The main point about -ml- is that it does most of the work for you. It
is usually not necessary to initialise parameters explicitly unless
the model has to strain to fit the data.

I am not an economist and I don't understand this kind of model, so
you will need to look to others for further comment.

Nick

On Wed, Jan 4, 2012 at 9:29 AM, Tibor Hanappi <hanappi@ihs.ac.at> wrote:
> Im modelling retirement decisions based on an option value framework (Gruber and Wise, 2002). Up until now I have constructed a microsimulation model calculating the option value for each individual in each year. To make it short, the option value is a forward-looking variable that summarizes the future options (with regard to retirement) of an individual at a certain point in time.
>
> Based on this approach I estimate a binary probit model with retirement in the current year as dependent variable and option value (OV), social
> security wealth (SSW), age and some other variables as covariates.
>
> However, since the option value is denoted in utility terms I have to assume some exogenous parameters of the utility function.
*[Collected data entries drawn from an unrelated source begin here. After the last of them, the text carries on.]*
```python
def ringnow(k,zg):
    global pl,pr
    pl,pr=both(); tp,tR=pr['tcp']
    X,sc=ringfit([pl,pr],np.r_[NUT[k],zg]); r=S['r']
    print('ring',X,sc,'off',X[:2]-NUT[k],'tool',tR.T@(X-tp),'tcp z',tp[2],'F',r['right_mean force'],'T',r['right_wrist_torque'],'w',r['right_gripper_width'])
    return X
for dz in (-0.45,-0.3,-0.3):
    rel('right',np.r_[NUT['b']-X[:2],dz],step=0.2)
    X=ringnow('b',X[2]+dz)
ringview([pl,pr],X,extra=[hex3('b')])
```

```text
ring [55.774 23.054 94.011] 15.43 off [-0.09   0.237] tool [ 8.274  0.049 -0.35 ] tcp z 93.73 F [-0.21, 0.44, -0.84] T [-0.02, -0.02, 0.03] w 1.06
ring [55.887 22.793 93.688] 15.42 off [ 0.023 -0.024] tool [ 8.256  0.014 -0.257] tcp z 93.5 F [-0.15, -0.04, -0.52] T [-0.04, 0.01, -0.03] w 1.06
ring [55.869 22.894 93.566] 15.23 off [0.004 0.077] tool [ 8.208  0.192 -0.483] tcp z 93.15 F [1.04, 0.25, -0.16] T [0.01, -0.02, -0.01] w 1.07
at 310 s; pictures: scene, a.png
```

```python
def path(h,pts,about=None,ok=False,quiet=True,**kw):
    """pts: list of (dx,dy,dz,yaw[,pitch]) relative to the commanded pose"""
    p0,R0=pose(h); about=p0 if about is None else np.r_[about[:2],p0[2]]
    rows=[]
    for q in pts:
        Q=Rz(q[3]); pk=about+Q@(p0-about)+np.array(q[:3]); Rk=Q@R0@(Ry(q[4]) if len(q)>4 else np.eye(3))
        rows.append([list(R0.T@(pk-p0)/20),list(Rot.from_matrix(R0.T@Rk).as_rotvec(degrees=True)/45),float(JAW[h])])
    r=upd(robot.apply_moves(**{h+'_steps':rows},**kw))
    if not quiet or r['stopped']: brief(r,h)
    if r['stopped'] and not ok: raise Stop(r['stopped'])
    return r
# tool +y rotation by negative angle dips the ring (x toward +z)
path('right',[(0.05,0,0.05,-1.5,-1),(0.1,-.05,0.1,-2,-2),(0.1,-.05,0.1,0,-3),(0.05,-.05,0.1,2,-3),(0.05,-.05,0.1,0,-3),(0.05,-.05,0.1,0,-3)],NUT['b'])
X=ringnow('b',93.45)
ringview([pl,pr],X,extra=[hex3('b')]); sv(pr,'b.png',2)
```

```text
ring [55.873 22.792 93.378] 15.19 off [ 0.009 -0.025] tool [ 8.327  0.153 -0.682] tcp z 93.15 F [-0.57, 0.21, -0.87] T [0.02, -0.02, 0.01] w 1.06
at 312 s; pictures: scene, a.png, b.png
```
There are basically
> two parameters: GAMMA, which defines marginal utility of income, and ALPHA, which is a factor defining the utility gain through leisure in retirement (relative to work). Exogenous values taken from the literature would be: GAMMA=0.75 and ALPHA=1.36
>
> As a next step I’m writing a maximum likelihood evaluator so that I can jointly estimate those two parameters together with the binary probit model. Since I wanted to keep it simple I’m using a gf0 evaluator. Also, I had to make sure that the two parameters stay whithin their ranges (0 to 1 for GAMMA and 1 to 2 for ALPHA), so I transform parameters b[1,5] (hp_alpha) and b[1,6] (hp_gamma) through the use of the normal cdf. Though my program passes ml check, it doesn’t converge. In fact, it seems to be unable to go on to the next iteration (#1) though it keeps on repeating every step in the program. Here is a reduced version of the code.
>
> program ML_OPV
> args todo b lnfj
> tempvar alpha gamma
> quietly gen double `alpha'=1+normal(`b'[1,5])
> quietly gen double `gamma'=normal(`b'[1,6])
> *display "ALPHA: " `alpha'
> *display "GAMMA: " `gamma'
> quietly {
> forvalues j=2002(1)2012 {
>      * Calculate Utility from Retirement based on `alpha' and `gamma'
>      < CODE OMITTED >
>
>      * Calculate Utility from Labour Income based on `gamma'
>      < CODE OMITTED >
> }
> * CALC. OPTION VALUE BASED ON UTILITY VALUES FOR DIFFERENT RETIREMENTAGES
> < CODE OMITTED >
>
> * DEFINE LIKELIHOOD FUNCTION
> tempvar xb
> gen double `xb' = `b'[1,1]*SSW + `b'[1,2]*OV + `b'[1,3]*gn_age +`b'[1,4]
> replace `lnfj' = ln(normal(`xb')) if $ML_y1 == 1
> replace `lnfj' = ln(normal(-1*`xb')) if $ML_y1 == 0
> }
> end
>
> ml model gf0 ML_OPV (theta: GO = SSW OV gn_age) /hp_alpha /hp_gamma
> ml init SSW=.000004 OV=-.0008 gn_age=.16 /hp_alpha=-.001 /hp_gamma=.5
> ml max, technique(nr) trace showstep
>
> I recognize that it might be quite hard to help me out from the distance, however, it would be greatly appreciated. Especially, I’m wondering whether my approach concerning ALPHA and GAMMA is valid or whether there is any easier way to do it.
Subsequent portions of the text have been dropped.